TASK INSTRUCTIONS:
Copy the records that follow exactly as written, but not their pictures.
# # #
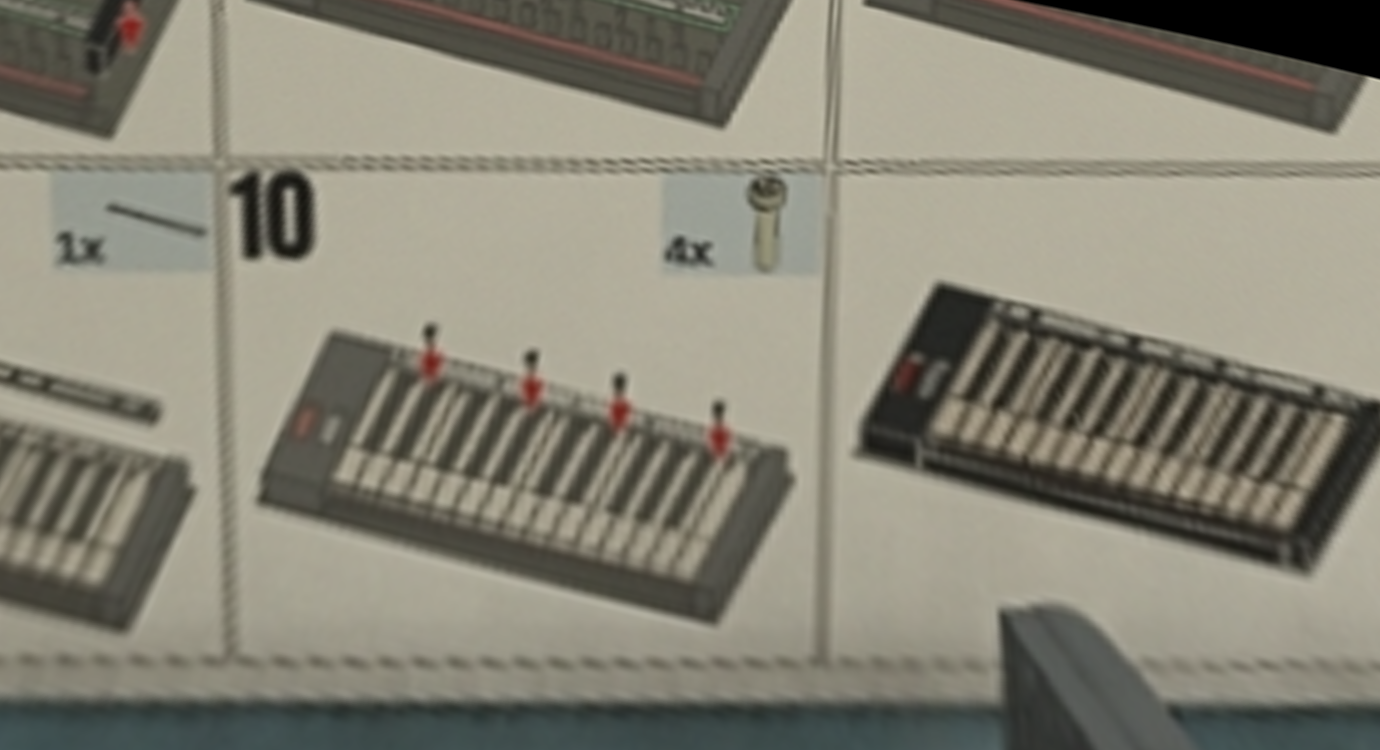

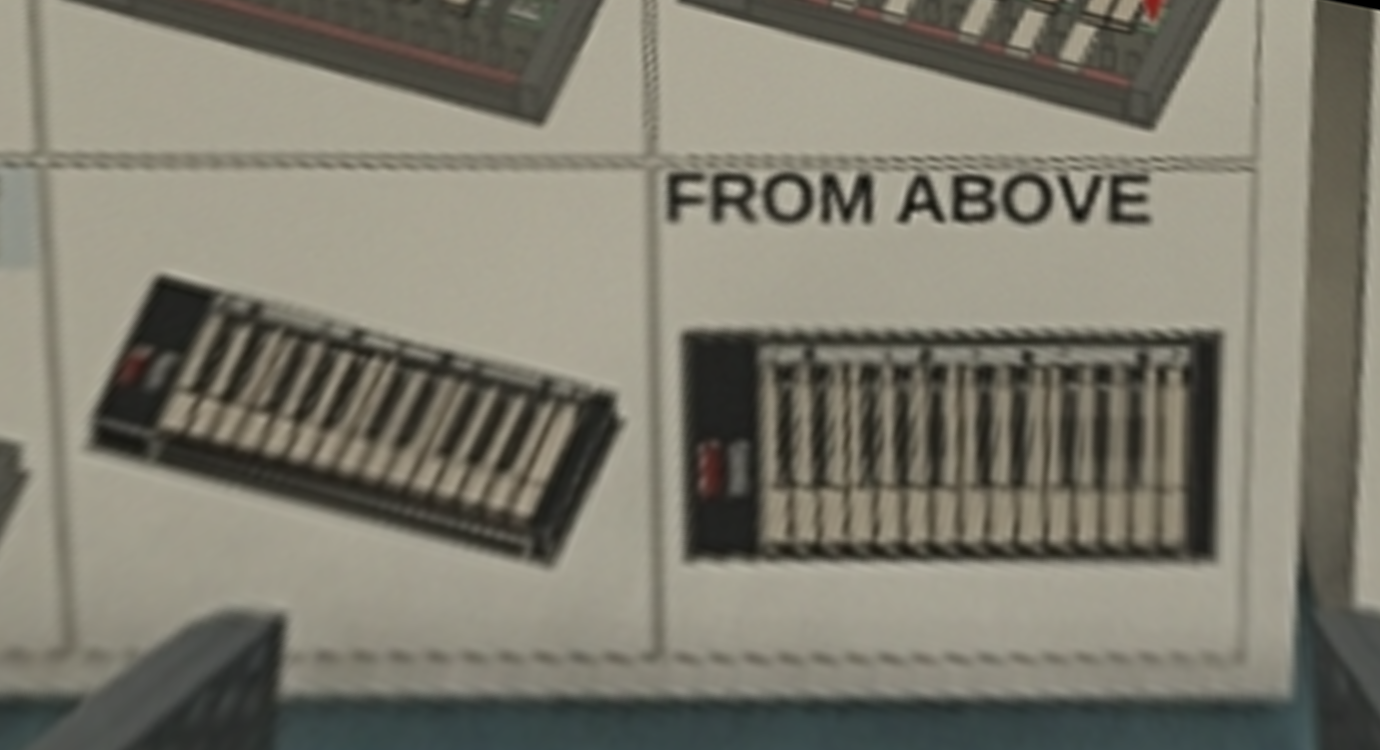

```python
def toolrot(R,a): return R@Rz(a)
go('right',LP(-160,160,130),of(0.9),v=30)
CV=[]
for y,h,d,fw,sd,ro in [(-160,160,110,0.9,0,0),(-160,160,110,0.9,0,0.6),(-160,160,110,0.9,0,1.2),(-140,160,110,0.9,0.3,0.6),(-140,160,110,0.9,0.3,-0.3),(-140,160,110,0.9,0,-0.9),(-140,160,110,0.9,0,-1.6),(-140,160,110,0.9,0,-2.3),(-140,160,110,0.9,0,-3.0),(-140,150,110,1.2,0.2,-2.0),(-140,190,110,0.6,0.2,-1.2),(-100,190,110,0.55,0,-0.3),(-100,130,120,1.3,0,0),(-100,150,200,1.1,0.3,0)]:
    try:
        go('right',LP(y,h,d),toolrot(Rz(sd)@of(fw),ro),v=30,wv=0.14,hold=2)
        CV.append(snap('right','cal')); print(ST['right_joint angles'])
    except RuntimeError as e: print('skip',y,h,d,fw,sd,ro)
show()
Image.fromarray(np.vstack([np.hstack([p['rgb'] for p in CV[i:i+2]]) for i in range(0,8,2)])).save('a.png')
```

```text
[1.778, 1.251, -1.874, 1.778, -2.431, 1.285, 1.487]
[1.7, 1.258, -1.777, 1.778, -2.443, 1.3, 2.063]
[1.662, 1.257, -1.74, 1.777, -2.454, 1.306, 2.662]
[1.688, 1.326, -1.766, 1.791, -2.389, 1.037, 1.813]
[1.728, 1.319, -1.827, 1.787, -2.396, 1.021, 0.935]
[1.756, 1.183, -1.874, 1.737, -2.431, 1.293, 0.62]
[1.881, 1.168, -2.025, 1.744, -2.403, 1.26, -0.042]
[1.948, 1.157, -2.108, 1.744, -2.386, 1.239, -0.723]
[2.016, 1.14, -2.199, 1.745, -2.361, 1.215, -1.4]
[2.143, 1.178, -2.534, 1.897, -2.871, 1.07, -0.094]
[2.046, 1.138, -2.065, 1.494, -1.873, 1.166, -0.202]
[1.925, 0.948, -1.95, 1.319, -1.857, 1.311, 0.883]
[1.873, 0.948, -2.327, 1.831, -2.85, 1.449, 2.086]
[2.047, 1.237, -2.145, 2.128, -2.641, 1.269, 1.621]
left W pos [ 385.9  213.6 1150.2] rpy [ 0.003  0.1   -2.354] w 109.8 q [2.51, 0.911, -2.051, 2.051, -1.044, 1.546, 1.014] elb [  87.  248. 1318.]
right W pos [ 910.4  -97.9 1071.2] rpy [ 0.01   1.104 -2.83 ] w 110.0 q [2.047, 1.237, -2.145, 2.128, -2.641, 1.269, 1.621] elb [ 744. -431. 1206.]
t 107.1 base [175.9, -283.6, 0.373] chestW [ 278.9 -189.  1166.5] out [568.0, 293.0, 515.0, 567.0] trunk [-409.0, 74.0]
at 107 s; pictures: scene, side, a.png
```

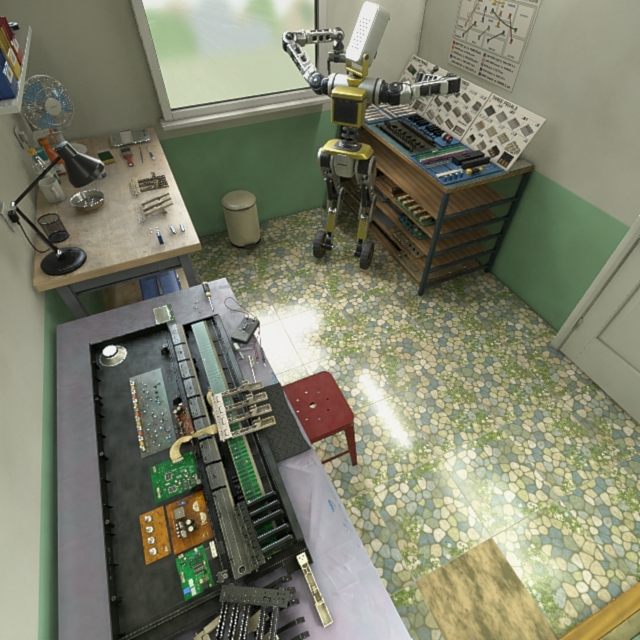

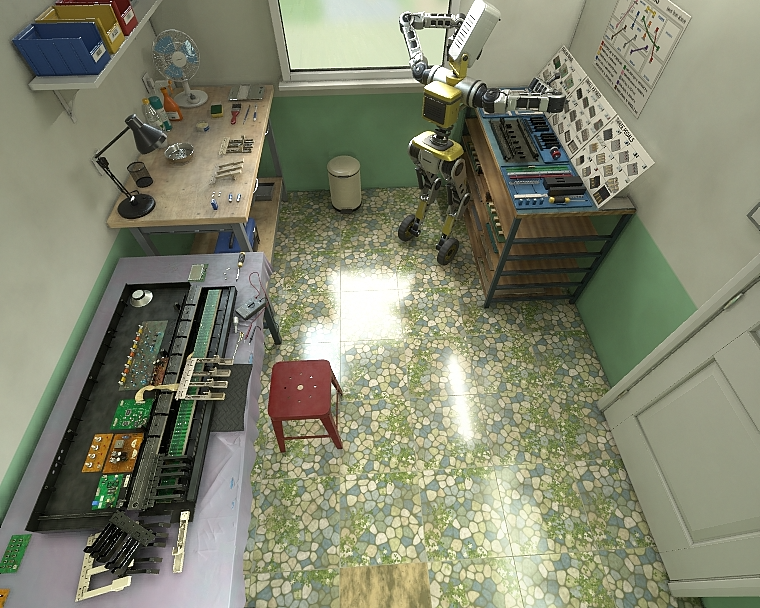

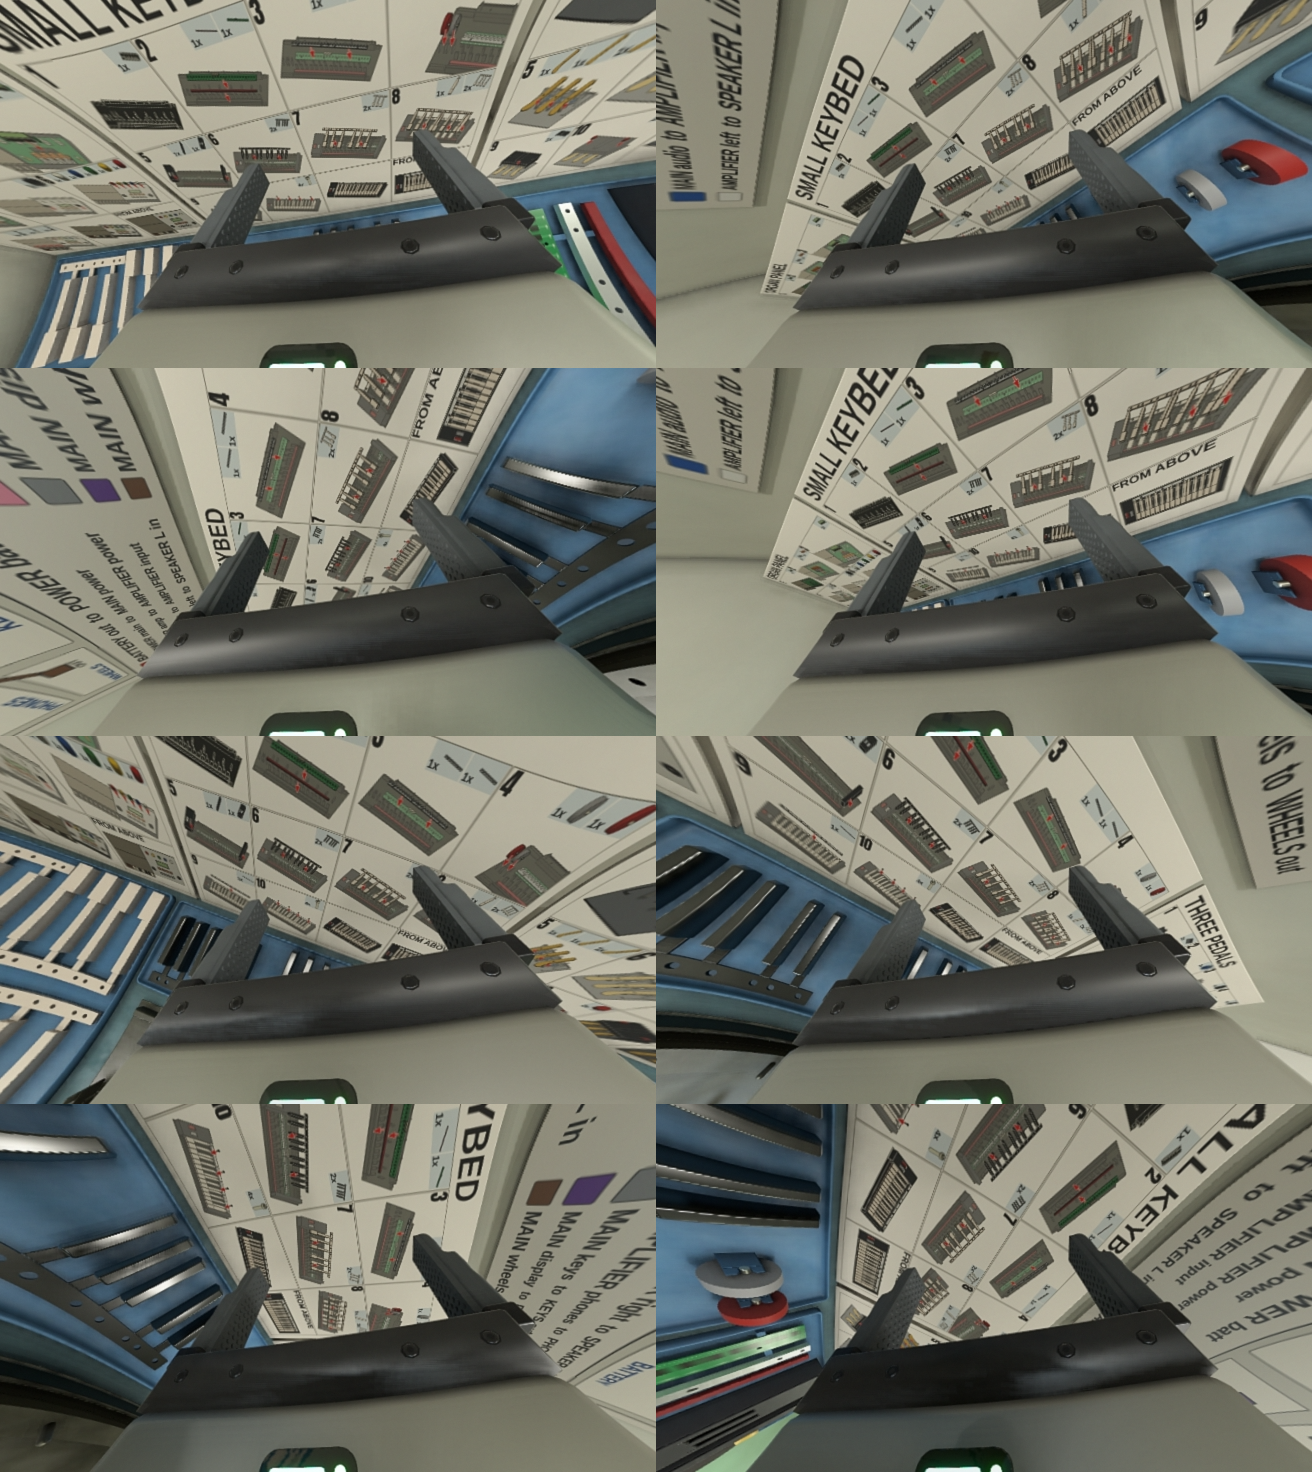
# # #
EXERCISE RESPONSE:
```python
def toolrot(R,a): return R@Rz(a)
go('right',LP(-160,160,130),of(0.9),v=30)
CV=[]
for y,h,d,fw,sd,ro in [(-160,160,110,0.9,0,0),(-160,160,110,0.9,0,0.6),(-160,160,110,0.9,0,1.2),(-140,160,110,0.9,0.3,0.6),(-140,160,110,0.9,0.3,-0.3),(-140,160,110,0.9,0,-0.9),(-140,160,110,0.9,0,-1.6),(-140,160,110,0.9,0,-2.3),(-140,160,110,0.9,0,-3.0),(-140,150,110,1.2,0.2,-2.0),(-140,190,110,0.6,0.2,-1.2),(-100,190,110,0.55,0,-0.3),(-100,130,120,1.3,0,0),(-100,150,200,1.1,0.3,0)]:
    try:
        go('right',LP(y,h,d),toolrot(Rz(sd)@of(fw),ro),v=30,wv=0.14,hold=2)
        CV.append(snap('right','cal')); print(ST['right_joint angles'])
    except RuntimeError as e: print('skip',y,h,d,fw,sd,ro)
show()
Image.fromarray(np.vstack([np.hstack([p['rgb'] for p in CV[i:i+2]]) for i in range(0,8,2)])).save('a.png')
```

```text
[1.778, 1.251, -1.874, 1.778, -2.431, 1.285, 1.487]
[1.7, 1.258, -1.777, 1.778, -2.443, 1.3, 2.063]
[1.662, 1.257, -1.74, 1.777, -2.454, 1.306, 2.662]
[1.688, 1.326, -1.766, 1.791, -2.389, 1.037, 1.813]
[1.728, 1.319, -1.827, 1.787, -2.396, 1.021, 0.935]
[1.756, 1.183, -1.874, 1.737, -2.431, 1.293, 0.62]
[1.881, 1.168, -2.025, 1.744, -2.403, 1.26, -0.042]
[1.948, 1.157, -2.108, 1.744, -2.386, 1.239, -0.723]
[2.016, 1.14, -2.199, 1.745, -2.361, 1.215, -1.4]
[2.143, 1.178, -2.534, 1.897, -2.871, 1.07, -0.094]
[2.046, 1.138, -2.065, 1.494, -1.873, 1.166, -0.202]
[1.925, 0.948, -1.95, 1.319, -1.857, 1.311, 0.883]
[1.873, 0.948, -2.327, 1.831, -2.85, 1.449, 2.086]
[2.047, 1.237, -2.145, 2.128, -2.641, 1.269, 1.621]
left W pos [ 385.9  213.6 1150.2] rpy [ 0.003  0.1   -2.354] w 109.8 q [2.51, 0.911, -2.051, 2.051, -1.044, 1.546, 1.014] elb [  87.  248. 1318.]
right W pos [ 910.4  -97.9 1071.2] rpy [ 0.01   1.104 -2.83 ] w 110.0 q [2.047, 1.237, -2.145, 2.128, -2.641, 1.269, 1.621] elb [ 744. -431. 1206.]
t 107.1 base [175.9, -283.6, 0.373] chestW [ 278.9 -189.  1166.5] out [568.0, 293.0, 515.0, 567.0] trunk [-409.0, 74.0]
at 107 s; pictures: scene, side, a.png
```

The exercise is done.